We’ll know soon enough whether these initial impressions, encouraging as they seem, are borne out in practice. For the time being, however, they’ve added fuel to a narrative some pundits have been pushing since the Democratic primaries ended last spring: that Biden is positioned to become a transformative president in the mold of FDR or Lyndon B. Johnson (the latter being, like Biden, an especially unlikely figure to assume such a role).

For what it’s worth, there remain plenty of good reasons for skepticism: FDR and Johnson both presided over permanent structural shifts in national policy and state institutions, whereas Biden’s stimulus bill — even if it were to pass in its present form — contains nothing of comparable weight or permanence. In other areas, notably health care reform, there is little evidence his administration is planning a meaningful break with the status quo — notwithstanding what’s officially listed on his campaign website.

We don’t, of course, know what the future will hold. But a look back at the media consensus that prevailed around this time during the very first months of the previous Democratic administration underscores the danger of making bold predictions of a new dawning era of liberalism.

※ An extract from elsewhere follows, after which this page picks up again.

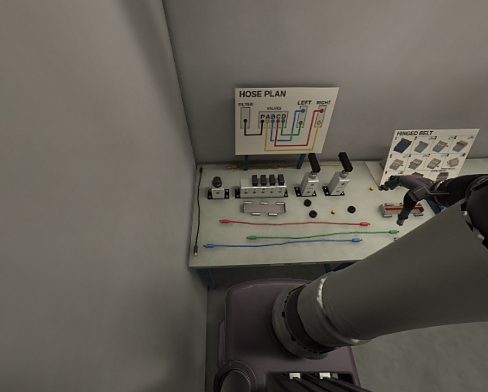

The New Liberalism That Wasn’t

No two political moments are identical, and there are many important differences between the period surrounding Barack Obama’s January 2009 inauguration and the present. Nonetheless, there are also plenty of obvious similarities: the presence of a major national crisis, the departure of a deeply unpopular Republican president, a historic surge in general election turnout resulting in a Democratic presidential victory (to name just a few).

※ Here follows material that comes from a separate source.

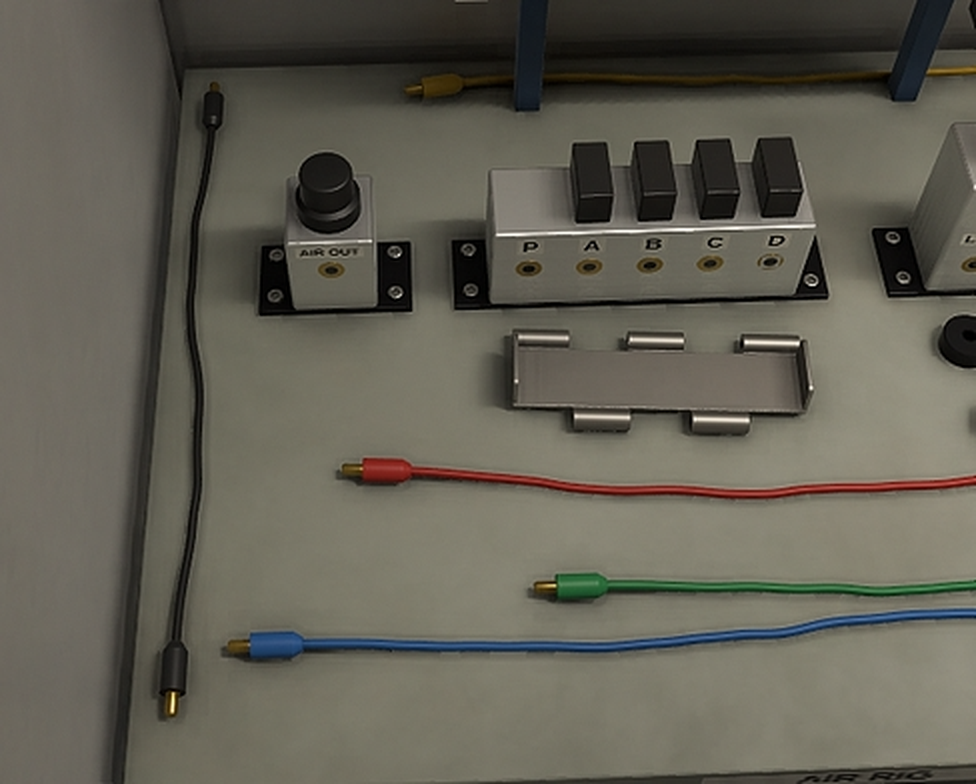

Biden, like Obama, enters office courtesy of an ideologically diverse voter coalition — one that includes both young progressives and affluent suburban conservatives. Biden, like Obama, has also sent decidedly mixed signals about how he actually intends to govern: formally embracing some priorities held by the progressive wing of the Democratic Party while also quite vocally courting Republicans and championing bipartisan compromise.

Though a similar ambiguity prevailed twelve years ago, there seemed to be widespread agreement in 2008–9, spanning from center left to center right, that a new liberalism had arrived and that a progressive ideological consensus was in the making. Some, like former Reagan speechwriter Peggy Noonan, felt confident enough to announce it even before the ballots had been cast. “Whoever is elected Tuesday, his freedom in office will be limited,” Noonan reassured readers in the Wall Street Journal less than a week before the 2008 presidential election. “But let’s be frank. Something new is happening in America. It is the imminent arrival of a new liberal moment. History happens, it makes its turns, you hold on for dear life. Life moves.”

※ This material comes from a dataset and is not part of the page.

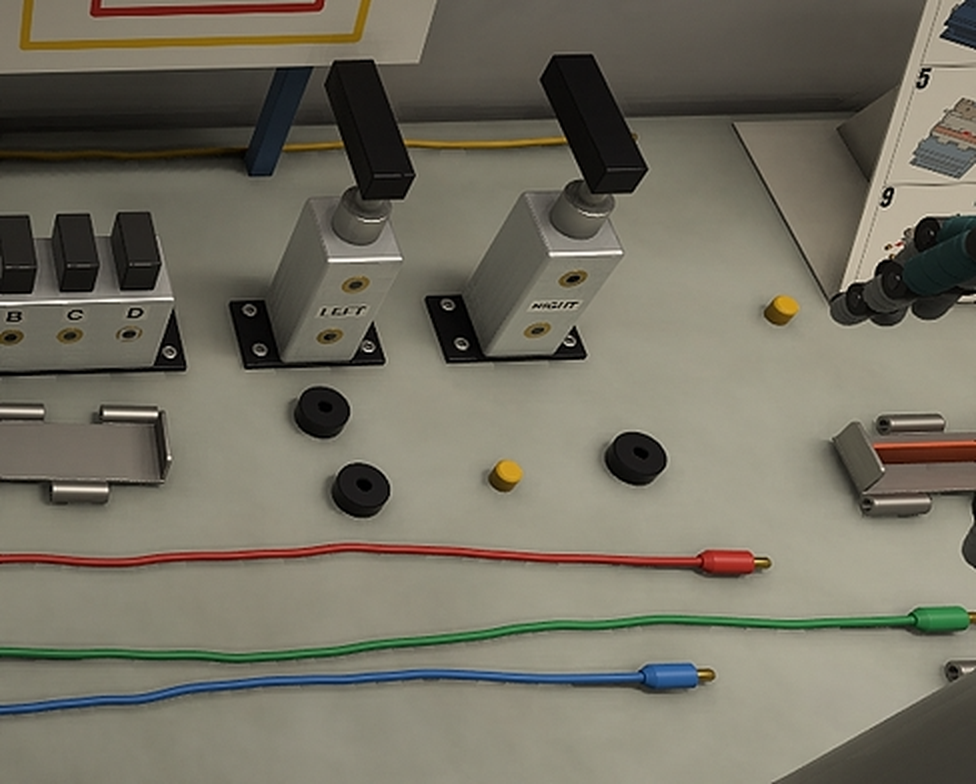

The Journal itself was far less sanguine about the ramifications of an Obama victory, publishing an ominously worded editorial about the dangers of unified Democratic control of the federal government. “Though we doubt most Americans realize it,” the editorial read, “this would be one of the most profound political and ideological shifts in US history.” It continued:

Liberals would dominate the entire government in a way they haven’t since 1965, or 1933 [my emphasis]. In other words, the election would mark the restoration of the activist government that fell out of public favor in the 1970s. If the U.S. really is entering a period of unchecked left-wing ascendancy, Americans at least ought to understand what they will be getting, especially with the media cheering it all on.

What would they be getting after Obama’s all-but-inevitable victory? According to the Journal’s editorial board, a new policy consensus defined, among other things, by institutional animus toward business, newly empowered trade unions, a green revolution, DC statehood, and the ineluctable march toward fully socialized medicine. “Mr. Obama wants to build a public insurance program, modeled after Medicare and open to everyone of any income,” it warned. “Single payer is the inevitable next step.”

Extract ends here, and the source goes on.